24. You drink at home to save money before going to a bar.

25. When you find out your friend is pregnant you congratulate them instead of asking, “Oh shit, what the hell happened?”

What do you think? Is that you ?

47 thoughts on “25 signs that you have grown up

  1. great list!

    here’s the version i use:

    1. In a hostage situation, you are likely to be released first.
    2. It’s harder and harder for sexual harassment charges to stick.
    3. Kidnappers are not very interested in you.
    4. No one expects you to run into a burning building.
    5. People call at 9 p.m. and ask, “Did I wake you?”
    6. People no longer view you as a hypochondriac.
    7. There’s nothing left to learn the hard way.
    8. Things you buy now won’t wear out.
    9. You buy a compass for the dash of your car.
    10. You can eat dinner at 4:00.
    11. You can live without sex but not without glasses.
    12. You can’t remember the last time you laid on the floor to watch television.
    13. You consider coffee one of the most important things in life.
    14. You constantly talk about the price of gasoline.
    15. You enjoy hearing about other people’s operations.
    16. You get into a heated argument about pension plans.
    17. You got cable for the weather channel.
    18. You have a party and the neighbors don’t even realize it.
    19. You no longer think of speed limits as a challenge.
    20. You quit trying to hold your stomach in, no matter who walks into the room.
    21. You send money to PBS.
    22. You sing along with the elevator music.
    23. You talk about “good grass” and you’re referring to someone’s lawn.
    24. Your arms are almost too short to read the newspaper.
    25. Your back goes out more than you do.
    26. Your ears are hairier than your head.
    27. Your eyes won’t get much worse.
    28. Your investment in health insurance is finally beginning to pay off.
    29. Your joints are more accurate than the National Weather Service.
    30. Your secrets are safe with your friends because they can’t remember them either.
    31. Your supply of brain cells is finally down to a manageable size.—–

  2. wow. only 5 and six don’t stick!
    at 24-years old i feel like a grandpa!

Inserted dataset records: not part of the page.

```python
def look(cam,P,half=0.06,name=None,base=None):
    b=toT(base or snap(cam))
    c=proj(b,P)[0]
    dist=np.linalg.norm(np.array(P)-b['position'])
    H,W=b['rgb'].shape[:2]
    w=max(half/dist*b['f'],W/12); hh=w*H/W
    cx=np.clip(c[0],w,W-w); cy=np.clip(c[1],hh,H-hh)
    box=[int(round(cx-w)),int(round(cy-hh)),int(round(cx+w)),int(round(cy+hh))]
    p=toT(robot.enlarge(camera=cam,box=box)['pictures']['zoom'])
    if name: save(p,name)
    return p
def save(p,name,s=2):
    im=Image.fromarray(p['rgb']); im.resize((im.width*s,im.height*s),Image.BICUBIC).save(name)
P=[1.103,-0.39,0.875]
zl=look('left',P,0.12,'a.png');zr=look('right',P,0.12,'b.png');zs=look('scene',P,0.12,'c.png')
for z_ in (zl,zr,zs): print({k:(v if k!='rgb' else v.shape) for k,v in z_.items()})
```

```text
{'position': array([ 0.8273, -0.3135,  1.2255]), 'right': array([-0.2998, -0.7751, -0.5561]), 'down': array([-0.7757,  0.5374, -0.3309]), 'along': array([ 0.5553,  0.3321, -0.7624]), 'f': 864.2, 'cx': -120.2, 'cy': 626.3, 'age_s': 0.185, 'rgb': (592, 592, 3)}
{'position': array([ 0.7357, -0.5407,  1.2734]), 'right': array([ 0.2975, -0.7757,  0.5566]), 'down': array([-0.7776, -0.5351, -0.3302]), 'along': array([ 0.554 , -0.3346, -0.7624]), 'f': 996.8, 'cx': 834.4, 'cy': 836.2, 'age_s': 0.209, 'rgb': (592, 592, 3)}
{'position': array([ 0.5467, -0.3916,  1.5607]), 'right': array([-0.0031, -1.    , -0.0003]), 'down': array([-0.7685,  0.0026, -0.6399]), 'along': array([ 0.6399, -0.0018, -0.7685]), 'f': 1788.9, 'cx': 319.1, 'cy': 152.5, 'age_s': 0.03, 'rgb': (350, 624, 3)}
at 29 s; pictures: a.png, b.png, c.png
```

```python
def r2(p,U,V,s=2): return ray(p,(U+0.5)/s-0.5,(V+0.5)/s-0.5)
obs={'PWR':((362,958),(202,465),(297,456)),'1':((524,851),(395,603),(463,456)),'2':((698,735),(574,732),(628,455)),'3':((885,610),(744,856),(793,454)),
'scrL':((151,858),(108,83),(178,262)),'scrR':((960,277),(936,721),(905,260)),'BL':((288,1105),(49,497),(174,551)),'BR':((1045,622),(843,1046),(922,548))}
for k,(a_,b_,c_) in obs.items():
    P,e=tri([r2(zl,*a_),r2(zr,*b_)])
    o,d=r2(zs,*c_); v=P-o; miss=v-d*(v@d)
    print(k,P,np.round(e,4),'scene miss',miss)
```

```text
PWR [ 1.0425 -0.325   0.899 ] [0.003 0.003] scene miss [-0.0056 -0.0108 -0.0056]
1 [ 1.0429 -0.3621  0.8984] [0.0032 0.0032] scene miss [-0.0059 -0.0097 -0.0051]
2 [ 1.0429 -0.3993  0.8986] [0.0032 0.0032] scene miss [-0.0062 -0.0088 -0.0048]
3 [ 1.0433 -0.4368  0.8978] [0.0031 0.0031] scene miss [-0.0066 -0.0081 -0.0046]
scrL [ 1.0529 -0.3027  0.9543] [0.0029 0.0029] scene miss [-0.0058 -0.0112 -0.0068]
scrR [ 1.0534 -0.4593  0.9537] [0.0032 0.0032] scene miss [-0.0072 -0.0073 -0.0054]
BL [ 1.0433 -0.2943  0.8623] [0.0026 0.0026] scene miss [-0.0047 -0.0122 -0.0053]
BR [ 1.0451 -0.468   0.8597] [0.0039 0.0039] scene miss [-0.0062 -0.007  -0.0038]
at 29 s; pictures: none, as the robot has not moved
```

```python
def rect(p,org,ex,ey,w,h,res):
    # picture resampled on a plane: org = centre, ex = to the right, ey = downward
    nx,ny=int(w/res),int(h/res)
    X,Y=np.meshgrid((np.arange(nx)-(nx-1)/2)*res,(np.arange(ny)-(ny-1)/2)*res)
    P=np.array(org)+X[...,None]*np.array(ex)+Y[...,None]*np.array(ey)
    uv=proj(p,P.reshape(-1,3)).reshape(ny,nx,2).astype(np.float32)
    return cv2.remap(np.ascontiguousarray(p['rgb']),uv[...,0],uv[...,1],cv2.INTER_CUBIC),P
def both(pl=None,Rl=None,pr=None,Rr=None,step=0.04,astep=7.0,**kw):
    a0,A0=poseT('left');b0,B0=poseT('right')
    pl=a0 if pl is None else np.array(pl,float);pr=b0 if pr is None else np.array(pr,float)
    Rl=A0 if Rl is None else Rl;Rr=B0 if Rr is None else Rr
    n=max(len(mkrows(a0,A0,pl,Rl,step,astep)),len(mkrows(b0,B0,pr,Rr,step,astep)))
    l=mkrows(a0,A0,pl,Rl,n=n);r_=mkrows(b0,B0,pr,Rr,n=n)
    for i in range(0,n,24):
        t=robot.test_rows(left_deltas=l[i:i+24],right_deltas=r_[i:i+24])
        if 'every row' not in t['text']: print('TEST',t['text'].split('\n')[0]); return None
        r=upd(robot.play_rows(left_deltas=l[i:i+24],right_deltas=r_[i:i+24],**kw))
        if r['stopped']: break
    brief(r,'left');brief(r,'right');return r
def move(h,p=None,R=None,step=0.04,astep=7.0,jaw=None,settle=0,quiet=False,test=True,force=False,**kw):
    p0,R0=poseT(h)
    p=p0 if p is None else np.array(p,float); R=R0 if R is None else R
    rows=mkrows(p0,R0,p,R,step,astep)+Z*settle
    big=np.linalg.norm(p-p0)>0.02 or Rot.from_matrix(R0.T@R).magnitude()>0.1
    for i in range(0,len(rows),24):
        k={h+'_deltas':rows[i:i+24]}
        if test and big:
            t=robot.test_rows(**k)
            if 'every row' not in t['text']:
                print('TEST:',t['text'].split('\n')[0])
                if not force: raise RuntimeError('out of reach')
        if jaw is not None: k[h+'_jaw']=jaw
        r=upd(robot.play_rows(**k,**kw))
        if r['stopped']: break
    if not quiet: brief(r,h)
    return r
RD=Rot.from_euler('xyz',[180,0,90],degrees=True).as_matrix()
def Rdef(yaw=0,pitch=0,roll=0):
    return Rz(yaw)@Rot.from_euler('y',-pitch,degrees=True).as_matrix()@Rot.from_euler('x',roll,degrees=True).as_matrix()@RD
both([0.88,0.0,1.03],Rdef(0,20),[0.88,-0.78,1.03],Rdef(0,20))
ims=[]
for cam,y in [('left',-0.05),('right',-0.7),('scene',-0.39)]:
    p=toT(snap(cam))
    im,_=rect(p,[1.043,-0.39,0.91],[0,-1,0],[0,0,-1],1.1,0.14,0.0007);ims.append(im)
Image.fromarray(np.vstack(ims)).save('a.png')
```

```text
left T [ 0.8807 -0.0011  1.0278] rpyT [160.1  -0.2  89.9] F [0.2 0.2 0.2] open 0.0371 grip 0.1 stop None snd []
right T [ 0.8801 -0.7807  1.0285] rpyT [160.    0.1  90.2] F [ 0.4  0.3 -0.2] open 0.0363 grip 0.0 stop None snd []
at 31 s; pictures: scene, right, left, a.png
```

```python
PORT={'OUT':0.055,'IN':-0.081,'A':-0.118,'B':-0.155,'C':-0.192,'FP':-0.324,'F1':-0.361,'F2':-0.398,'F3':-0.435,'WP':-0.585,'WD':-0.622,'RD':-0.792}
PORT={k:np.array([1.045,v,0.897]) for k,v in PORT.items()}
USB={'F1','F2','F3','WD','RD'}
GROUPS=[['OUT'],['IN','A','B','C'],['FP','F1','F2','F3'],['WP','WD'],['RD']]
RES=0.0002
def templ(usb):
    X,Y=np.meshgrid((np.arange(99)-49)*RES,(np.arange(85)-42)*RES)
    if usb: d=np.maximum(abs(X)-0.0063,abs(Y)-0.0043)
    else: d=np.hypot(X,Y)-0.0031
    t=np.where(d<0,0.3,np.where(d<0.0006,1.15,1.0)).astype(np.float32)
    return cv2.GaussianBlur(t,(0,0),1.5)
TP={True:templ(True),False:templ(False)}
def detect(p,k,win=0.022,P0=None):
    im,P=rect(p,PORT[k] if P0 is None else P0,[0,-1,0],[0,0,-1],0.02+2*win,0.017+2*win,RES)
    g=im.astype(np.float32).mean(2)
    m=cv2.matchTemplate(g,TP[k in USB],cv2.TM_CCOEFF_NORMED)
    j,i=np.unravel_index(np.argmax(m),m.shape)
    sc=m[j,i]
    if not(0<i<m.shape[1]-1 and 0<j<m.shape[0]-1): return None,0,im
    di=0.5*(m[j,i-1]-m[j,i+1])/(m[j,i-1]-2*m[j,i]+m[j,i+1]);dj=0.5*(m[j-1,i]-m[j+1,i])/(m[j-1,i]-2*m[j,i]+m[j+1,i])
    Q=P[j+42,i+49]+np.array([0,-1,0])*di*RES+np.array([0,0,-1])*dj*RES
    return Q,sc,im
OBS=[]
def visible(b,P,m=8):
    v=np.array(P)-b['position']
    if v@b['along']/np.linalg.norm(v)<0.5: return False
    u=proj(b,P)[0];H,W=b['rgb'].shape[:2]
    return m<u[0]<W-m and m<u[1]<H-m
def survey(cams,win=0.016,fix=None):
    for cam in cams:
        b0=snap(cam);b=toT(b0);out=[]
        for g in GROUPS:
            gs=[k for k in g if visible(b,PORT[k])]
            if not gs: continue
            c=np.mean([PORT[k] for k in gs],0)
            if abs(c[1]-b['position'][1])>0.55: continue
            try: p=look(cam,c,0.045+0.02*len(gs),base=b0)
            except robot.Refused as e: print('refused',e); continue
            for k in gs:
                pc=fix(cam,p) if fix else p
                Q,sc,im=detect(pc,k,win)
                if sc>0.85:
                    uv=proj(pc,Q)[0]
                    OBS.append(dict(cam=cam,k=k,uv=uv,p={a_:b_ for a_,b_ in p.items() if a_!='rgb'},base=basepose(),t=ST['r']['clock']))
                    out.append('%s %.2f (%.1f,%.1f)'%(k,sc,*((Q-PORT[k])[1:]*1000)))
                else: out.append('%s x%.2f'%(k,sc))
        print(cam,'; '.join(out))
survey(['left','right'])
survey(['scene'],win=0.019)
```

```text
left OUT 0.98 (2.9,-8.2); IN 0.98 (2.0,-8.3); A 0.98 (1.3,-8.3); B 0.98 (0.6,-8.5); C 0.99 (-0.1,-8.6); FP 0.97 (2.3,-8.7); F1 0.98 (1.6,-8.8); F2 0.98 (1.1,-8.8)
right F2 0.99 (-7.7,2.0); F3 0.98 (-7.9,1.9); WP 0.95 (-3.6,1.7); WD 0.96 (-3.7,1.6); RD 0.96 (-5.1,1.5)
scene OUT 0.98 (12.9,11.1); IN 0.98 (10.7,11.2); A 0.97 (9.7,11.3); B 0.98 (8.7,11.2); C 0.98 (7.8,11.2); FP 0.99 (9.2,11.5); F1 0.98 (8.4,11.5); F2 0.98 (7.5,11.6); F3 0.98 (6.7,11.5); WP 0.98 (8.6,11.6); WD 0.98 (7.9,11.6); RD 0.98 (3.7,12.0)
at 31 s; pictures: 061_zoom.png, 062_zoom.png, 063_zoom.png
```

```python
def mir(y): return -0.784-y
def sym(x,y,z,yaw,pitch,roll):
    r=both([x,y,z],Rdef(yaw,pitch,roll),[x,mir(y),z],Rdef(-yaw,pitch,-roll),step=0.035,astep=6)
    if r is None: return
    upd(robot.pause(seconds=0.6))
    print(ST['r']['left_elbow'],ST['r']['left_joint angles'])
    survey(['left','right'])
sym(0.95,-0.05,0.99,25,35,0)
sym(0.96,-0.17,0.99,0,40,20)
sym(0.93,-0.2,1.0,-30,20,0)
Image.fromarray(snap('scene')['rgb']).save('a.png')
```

    oh well, if that’s what it takes for life to be good (’cause it is), then i don’t mind getting old!

  3. Only 7, hooray! Would be even lower if I wasn’t such a huge fan of wine and naps.

    I love the last one, that’s gotta be the ultimate sign you (or your friends, at least) have grown up…

  4. Personally, I disagree with quite a few of these.

    “Having sex in a twin bed is out of the question.”
    That goes without saying. A twin bed is goddamn small.

    “You take naps.”
    I often take naps. I’m barely 19, but sometimes you’re just too bored to stay awake.

    “A $4.00 bottle of wine is no longer “pretty good shit”.”
    A $4 bottle of wine has never been good shit.

    And, most of the rest are not signs you’ve grown up. They’re probably signs you’ve become an old fogie.

  5. I disagree with 24. When you’re grown up, you don’t have to drink before going out. You just have three beers at the bar or else you can’t wake up in the morning.

  6. I find that hilarious, and I complete agree, except for one thing. I am definitely not grown up, but naps are an essential part of college. I thought you stopped napping when you got out of college. hmm.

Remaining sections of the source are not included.